In this study, the toxicity test was performed at Biotoxtech (Chungwon, Korea), an institute certified to perform non-clinical studies under the regulations of GLP. During the observation period, no mortality occurred in any of the four groups. The medium- and the high-dosage groups (G3 and G4, 0.2 and 0.3 mL/animal/day, respectively) showed signs of hemoglobinuria while the low-dosage group (G2, 0.1 mL/animal/day) showed no significant signs of hemoglobinuria. In the medium-dosage group (0.2 mL/animal/ day), from the 4th day, hemoglobinuria was observed in 8 male rats, and from the 9th day, it was observed in 10 female rats. In the high-dosage group (0.3 mL/animal/day), hemoglobinuria was observed in all animals from the 1st day.

No significant differences in body weight and food consumption were observed.

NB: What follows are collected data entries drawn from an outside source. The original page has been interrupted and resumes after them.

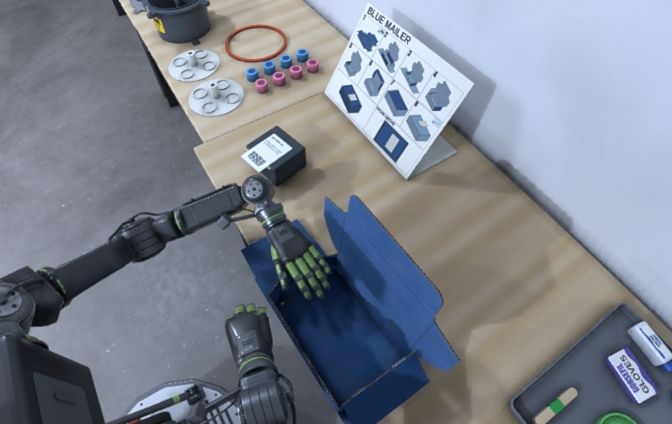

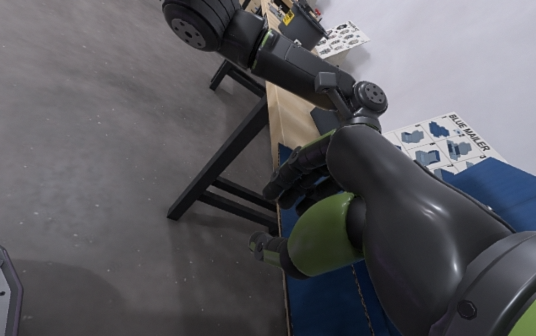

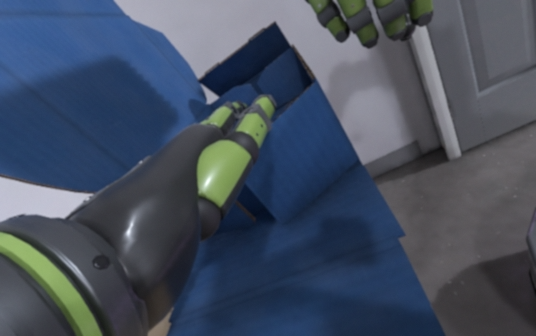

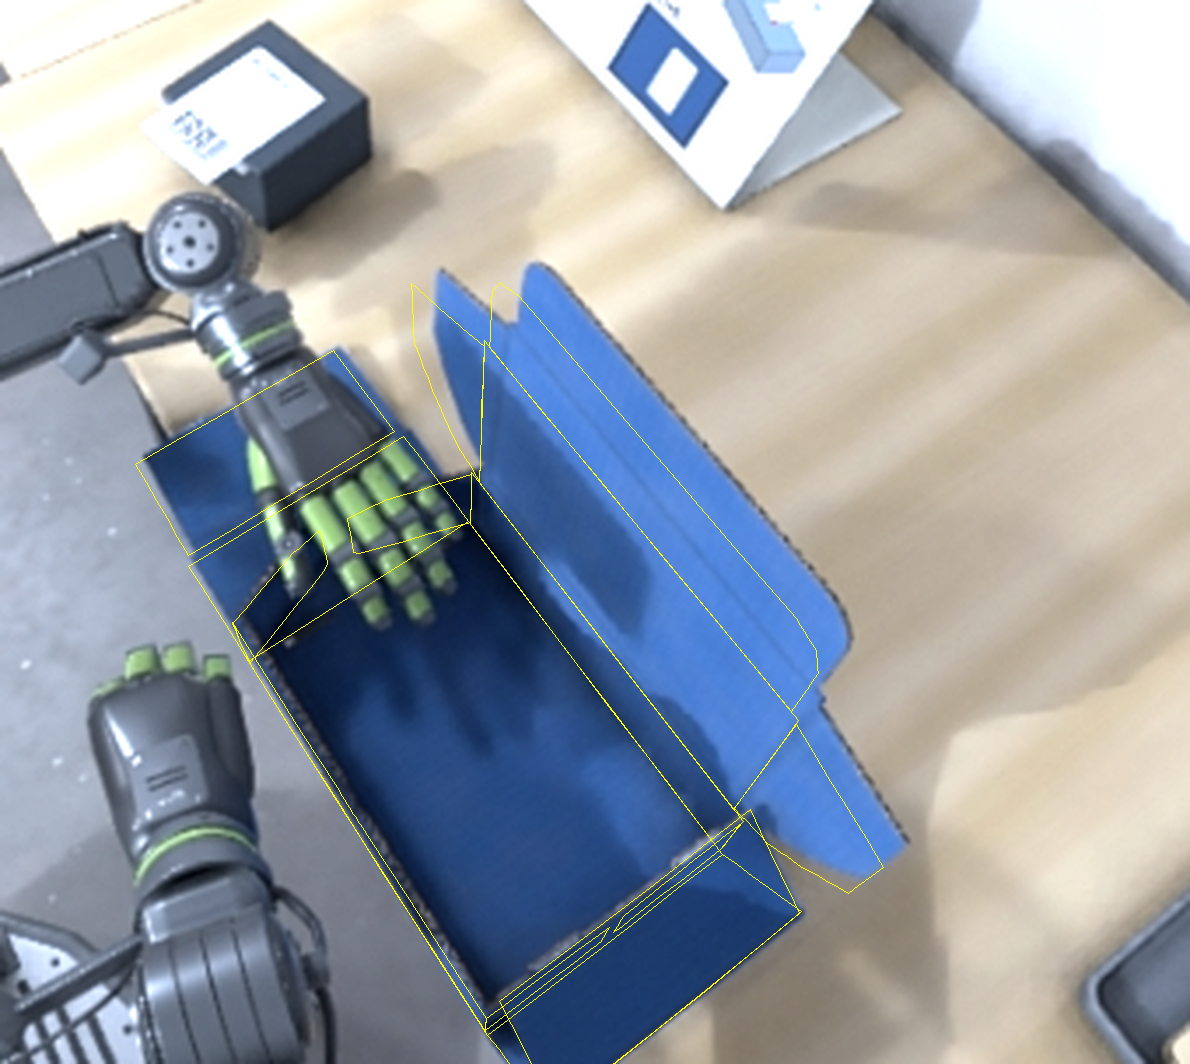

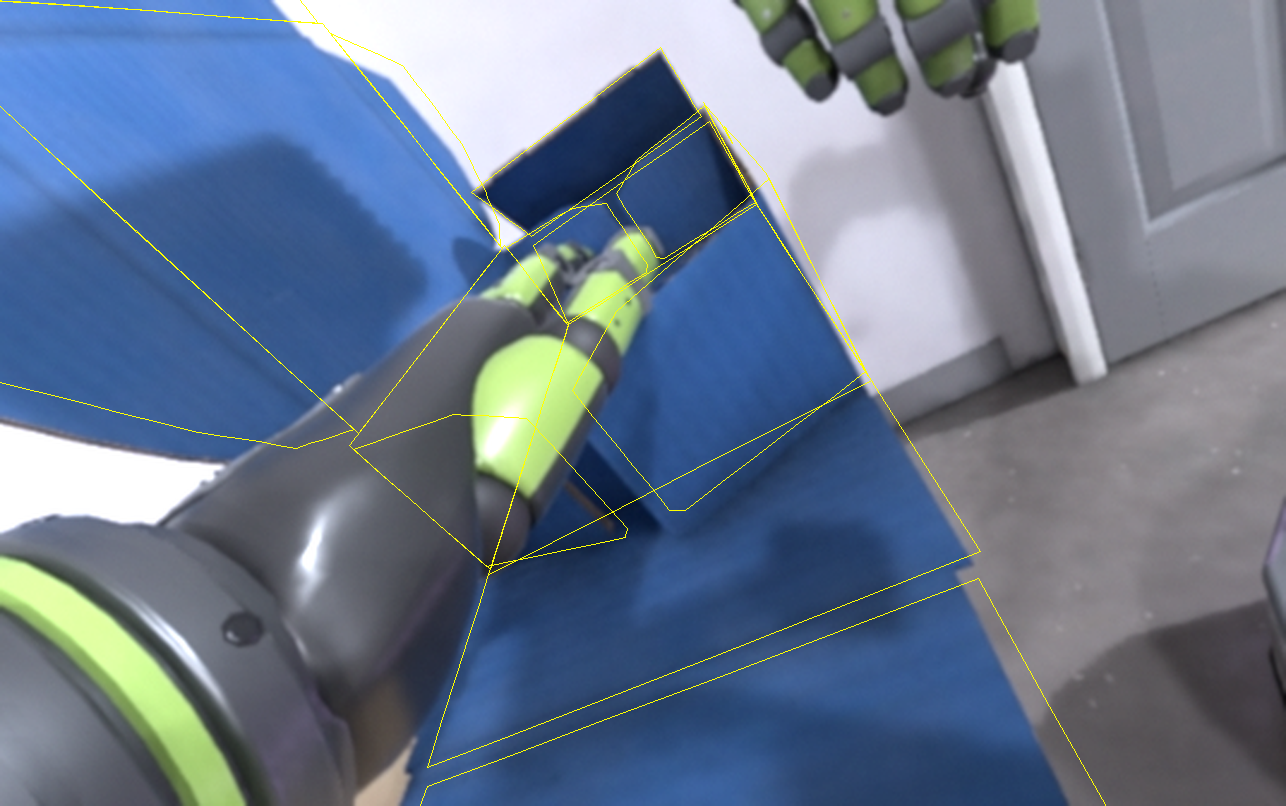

Additionally, no abnormalities were detected in the ophthalmological tests. Compared to the control group, male rats in groups 3 and 4 (0.2 and 0.3 mL/animal/day) exhibited increased occult blood, and female rats in groups 3 and 4 (0.2 and 0.3 mL/animal/day) exhibited significantly increased protein. Also, groups 2, 3 and 4 (0.1, 0.2 and 0.3 mL/animal/day) showed increased bilirubin and occult blood. In the medium-dosage group (0.2 mL/animal/ day) and the high-dosage group (0.3 mL/animal/day), one and two cases, respectively, of amber-colored urine were observed in female rats. However, corpuscular, creatinine and histopathological findings showed no significant changes. No remarkable changes were observed in the hematological examination. Finally, no changes were observed in the blood chemistry, necropsy, or histopathological examinations.

5. Conclusion

In conclusion, the present study corroborated that administration of 0.1 mL/animal/day of SMS did not cause any significant changes in body weight, food consumptions or the results of hematological, blood biochemistry, and necropsy examinations. Also, no mortality was observed in any group, which indicates that SMS pharmacopuncture can be used as a safe treatment.